日本ポピュラー音楽史に燦然と君臨する名盤であり、「タイムマシンにお願い」が日本のロックが誇るアンセムの一つであることに異議を申したてる人はいないだろう。しかしこの度新たに僕が気に入ったのは、このアルバムのロックとしての魅力よりも黒人音楽、つまりファンクへの傾倒ぶりだ。それはインストゥルメンタルの「何かが海をやってくる」や「黒船(嘉永6年6月3日)」を聴けば明らかであるし、リズム隊、特にドラムのファンキーさといったらかなりのものだ。「塀までひとっとび」ではスライばりに攻撃的なファンクを聴かせてくれる。
日本で、日本語で、ロックをやるということ。それが1975年当時ではどのような意味を持っていたのだろうか。21世紀に若者として生きる僕にそれは知りようもないが、歌詞以外にも「日本らしさ」をどう表現するかという問題に行き着くのは想像に難くない。そこで彼らが音だけで「ブラックネス」を端的に表すことのできるファンクに目をつけたというのは興味深い現象だ。もちろんそれが当時の流行であったのかもしれないが。チンドン的で滑稽な「どんたく」は楽天的な江戸趣味を取り入れることで何とかファンクを日本風に改ざんしようとする試みなのではないか。ファンクとは離れるが抒情的な「四季頌歌」のセンチメンタリズムは何とも日本らしい。

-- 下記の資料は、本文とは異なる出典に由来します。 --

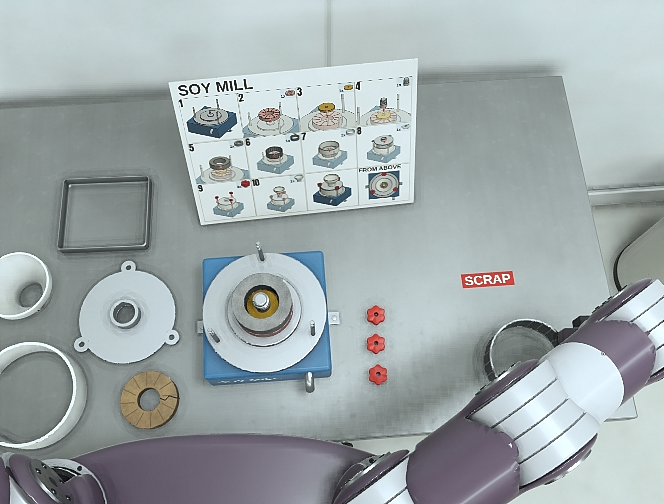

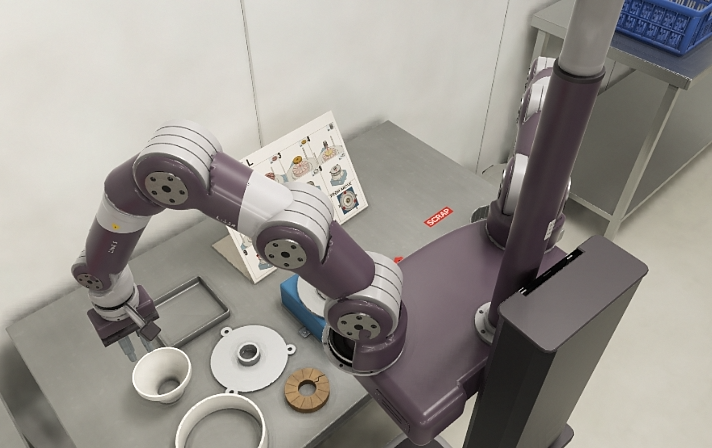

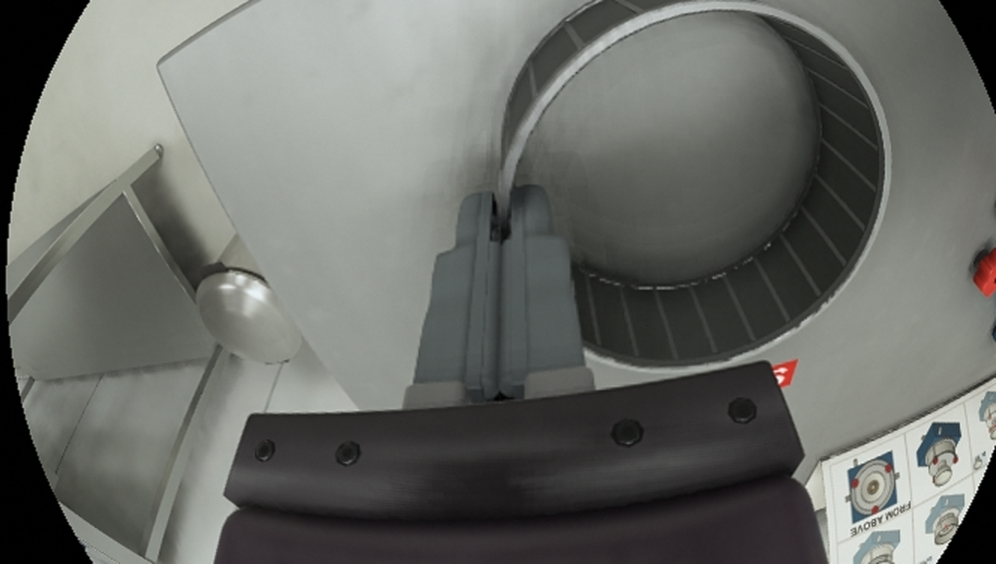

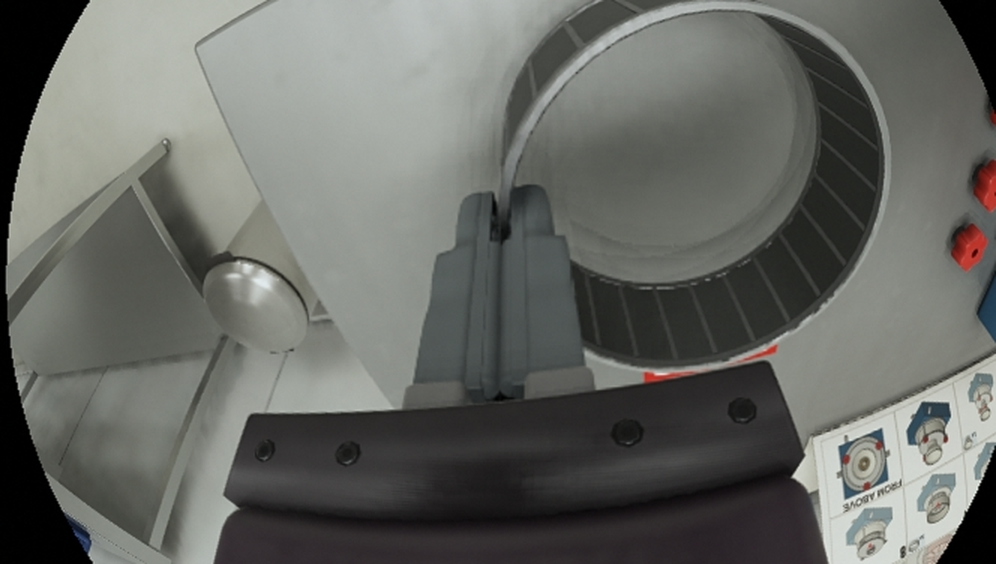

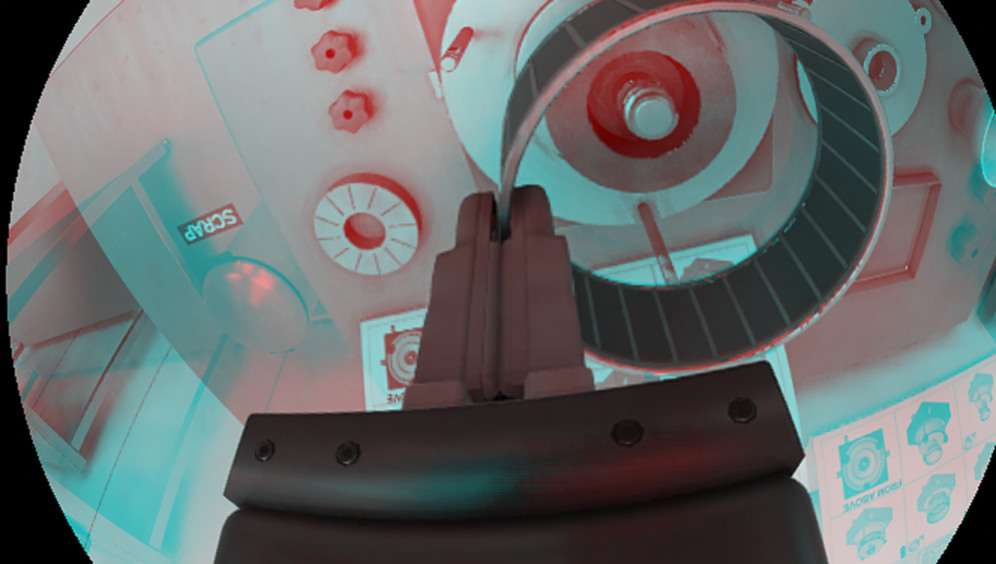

つまり何が言いたいのかというと、これが世界に誇れる「日本の」音楽だということ。
サディスティック・ミカ・バンド - 塀までひとっとび
http://www.youtube.com/watch?v=vwfxongUQfk
直接貼ることができないようなのでひとまずリンクだけ貼っておく。
Sion
街はクリスマス気分
あちこちから思い出したようにジョンの声
そして俺ときたらいつもこのごろになると
なにかやり残したよなやわらかな後悔をする
(「12月」より)
シオンのこの2ndアルバムは1987年、つまり僕の生まれる前年にリリースされたものである。自分よりも2回りも上の世代になるわけだが、このアルバムに詰まった少々照れくさい反抗心とセンチメンタリズムは、20年後の若者である僕にも大いに共有しえるものだ。
タイトルトラックの「春夏秋冬」はもちろん泉谷しげるの名曲のカバーである。ここでは原曲にある「汚いところですが、暇があったら寄って下さい/ほんのついででいいんです、一度寄ってみて下さい」という一節がカットされている。原曲は諦観溢れる辛気臭いフォークであるが(もちろんそれはそれで素晴らしいのだけど)、シオンの「春夏秋冬」は諦めつつも確実に前を向いている。そこにはギラギラした何かがあるのだ。それはパンク以降の精神性なのかもしれないが、とにかく「春夏秋冬」という曲に新たな価値を与えるのに成功している。きつい時、本当にこの曲には助けられた。
邦楽には決して聡くない僕であるが、なんの因果かCDレビュー第一弾は日本人アーティストとなった。しかしながら、やはり言葉がわかるというのはいいものだ。こういった骨のある日本の音楽に出会うと、本当に嬉しくなる。